An illustration showing the X-ray sextant mounted on the International Space Station.

Courtesy NASA

Recently, the U.S. Naval Academy resumed the instruction of celestial navigation to midshipmen after cutting that field of study in the early 2000s. Nobody expects celestial navigation to unseat GPS from its premier position as the bedrock of modern navigation, but celestial nav can be an effective and reliable backup. Now, NASA is testing a type of celestial navigation system for use on future voyages — voyages deep into the solar system. And in a nod to the history of navigation, NASA even fooled around with the program’s acronym to produce an evocative name: Station Explorer for X-ray Timing and Navigation Technology, or SEXTANT.

The need for a new way of navigating through interplanetary space for both manned and unmanned robotic probes is pressing because current approaches have big drawbacks. As NASA explains on the SEXTANT website, “NASA’s plans for distant exploration demand breakthrough navigation tools.” Future manned missions to Mars will require precise navigation — especially if SpaceX president Elon Musk is able to carry through with his ambitious plans to shuttle people to Mars and possibly beyond. Plus, there are compelling reasons to visit the outer planets, such as Jupiter’s moon Europa and Saturn’s moon Enceladus, both of which may have deep subsurface oceans.

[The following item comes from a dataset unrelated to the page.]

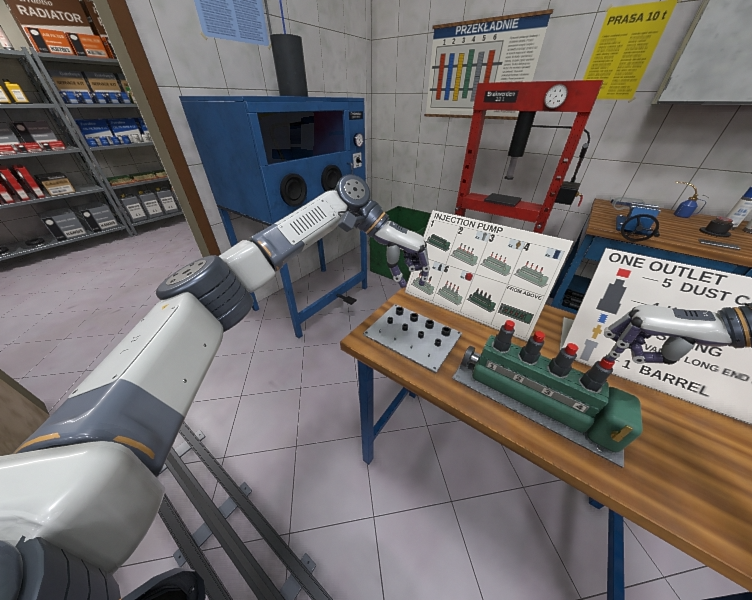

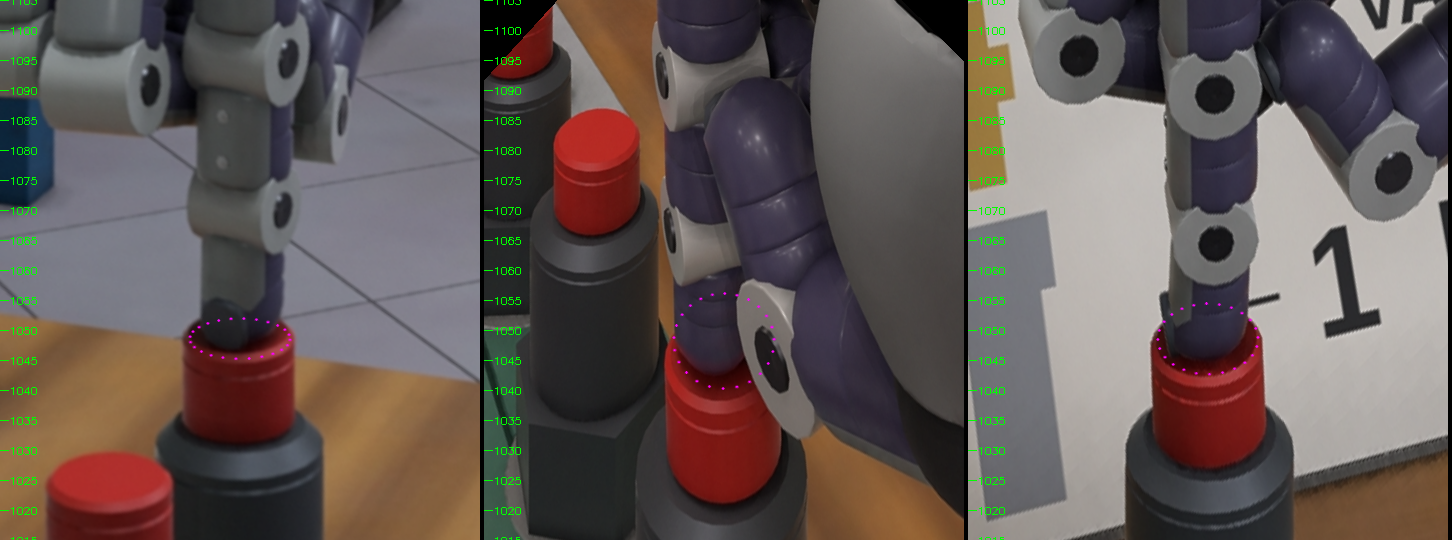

GPS is Earth-centered and not useful for navigation once astronauts (what will SpaceX crewmembers be called — Xtranauts?) are on their way to Mars or for an unmanned probe headed for Europa.

One way to perform this guidance task is to use optical equipment to sight on the light coming from stars. This method has been used for decades in providing guidance for ballistic missiles. Such an approach has drawbacks, however, in that it only confirms the orientation of the spacecraft but not its position. Inertial navigation units can be used, but inertial units accumulate error that gets larger over time.

Another way is to do the navigation from Earth. Spacecraft are tracked with Earth-based radar, which is used to determine the spacecraft’s position. Then the position is sent to the spacecraft via radio — a technique commonly used for space probes to the outer planets. This method also has problems in that the spacecraft is not autonomous but relies on the data link to Earth. And that tracking and radio relay effort uses a sizeable chunk of NASA communications assets, meaning they can’t be used for other tasks. Again, from NASA: “The best current capabilities are resource-intensive and degrade as explorers recede from Earth. At Mars, they yield cross-range spacecraft positions to a few kilometers but impose scheduling burdens on the Deep Space Network (DSN). For critical applications, such as orbit insertion at Jupiter and beyond, the current state-of-the-art is pushed to its practical limit.”

A much better system would be one that allows the spacecraft to perform its own position calculations. In the hope of developing this autonomous approach, NASA put together the SEXTANT program.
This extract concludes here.